Here are some of the financial investments and policy provisions included in the bill: 

  • $50 million for the Corridors of Commerce program, originally formed in 2013, aimed at supporting highway investment programs that would allow for increased economic growth. A list of previous Corridors of Commerce projects can be found online and include a reconstruction project on Snelling Avenue and a lane expansion between Rice Street and Lexington Avenue in St. Paul. 
  • A study of climate mitigation and adaptation efforts at Minneapolis–Saint Paul International Airport focusing on several goals to be met by 2030 related to:
    • A reduction in greenhouse gas emissions.
    • A reduction in per-passenger water usage.
    • Waste diversion.
  • A requirement that the Metropolitan Council study public transportation post-COVID, though no funding is provided and the transportation omnibus bill requires that the Metropolitan Council pay for the study itself. 
  • A new retroactive driver’s license reinstatement provision that would require the development of a remote application process for driver’s license reinstatement.
  • A requirement that the Blue Line light rail project extension office hold quarterly community meetings in the impacted Minneapolis communities of Willard-Hay, Jordan, Lyn-Park and Near North. The bill also requires that, by July 1, 2023, the project office — working with community groups — must have developed an engagement framework. 

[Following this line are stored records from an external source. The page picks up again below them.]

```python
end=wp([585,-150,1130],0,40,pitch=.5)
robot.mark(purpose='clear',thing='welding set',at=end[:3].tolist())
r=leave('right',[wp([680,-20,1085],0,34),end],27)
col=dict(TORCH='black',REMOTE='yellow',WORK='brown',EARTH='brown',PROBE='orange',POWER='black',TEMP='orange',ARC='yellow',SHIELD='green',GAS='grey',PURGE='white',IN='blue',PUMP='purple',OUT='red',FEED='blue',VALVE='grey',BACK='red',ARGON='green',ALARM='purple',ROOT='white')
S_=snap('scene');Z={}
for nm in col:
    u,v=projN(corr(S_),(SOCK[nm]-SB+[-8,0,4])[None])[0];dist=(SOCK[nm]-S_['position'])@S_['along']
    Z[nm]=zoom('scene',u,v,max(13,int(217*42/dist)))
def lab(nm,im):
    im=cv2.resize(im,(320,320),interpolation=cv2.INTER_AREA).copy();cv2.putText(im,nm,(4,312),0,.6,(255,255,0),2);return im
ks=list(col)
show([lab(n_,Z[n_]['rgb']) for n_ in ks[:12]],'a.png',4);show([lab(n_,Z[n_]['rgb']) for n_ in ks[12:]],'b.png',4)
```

  • A requirement that the Metropolitan Council expand pedestrian and bicycle trails alongside specific routes laid out in the legislation, working alongside the Hennepin County Regional Railroad Authority, the Ramsey County Regional Railroad Authority, local government and impacted property owners. 
  • “Subject to available funds,” Metropolitan Council is tasked with developing a pilot program aimed at expanding the work of the Metro Mobility Program. A report on the pilot program would have to be completed by Feb. 1, 2026. 
  • Using sales tax revenue, the Metropolitan Council is tasked with developing a pilot program aimed at implementing transit fare elimination along routes laid out in the bill, and the completion of a report studying transit fare elimination by Feb. 15, 2025. 
  •  The establishment of a Metropolitan Governance Task Force to study and provide recommendations related to the management of the Metropolitan Council. 
  • Nearly $26 million in funding, over the 2024 and 2025 budget years, for the Safe Routes to School program aimed at increasing transportation and transit infrastructure safety around specific schools in the state, as well as education related to transportation and transit safety around Minnesota schools. Schools would need to apply for funding, as would cities, that also have their own pot of program-specific funding. No particular schools or programs are named in the bill, outside of the line item in the appropriations section. 
  • Over $2.5 million in funding for the Department of Public Safety’s Vehicle Crimes Unit, which investigates crimes related to vehicles, including motor vehicle theft. 
  • The establishment of an Advisory Council on Transit Safety meant to advise, assist and make recommendations to the commissioners of the Department of Public Safety, Department of Transportation and Department of Health related to projects and programs aimed at improving transit safety in Minnesota.

Many provisions of the bill will become law on July 1, when the 2024 budget year begins.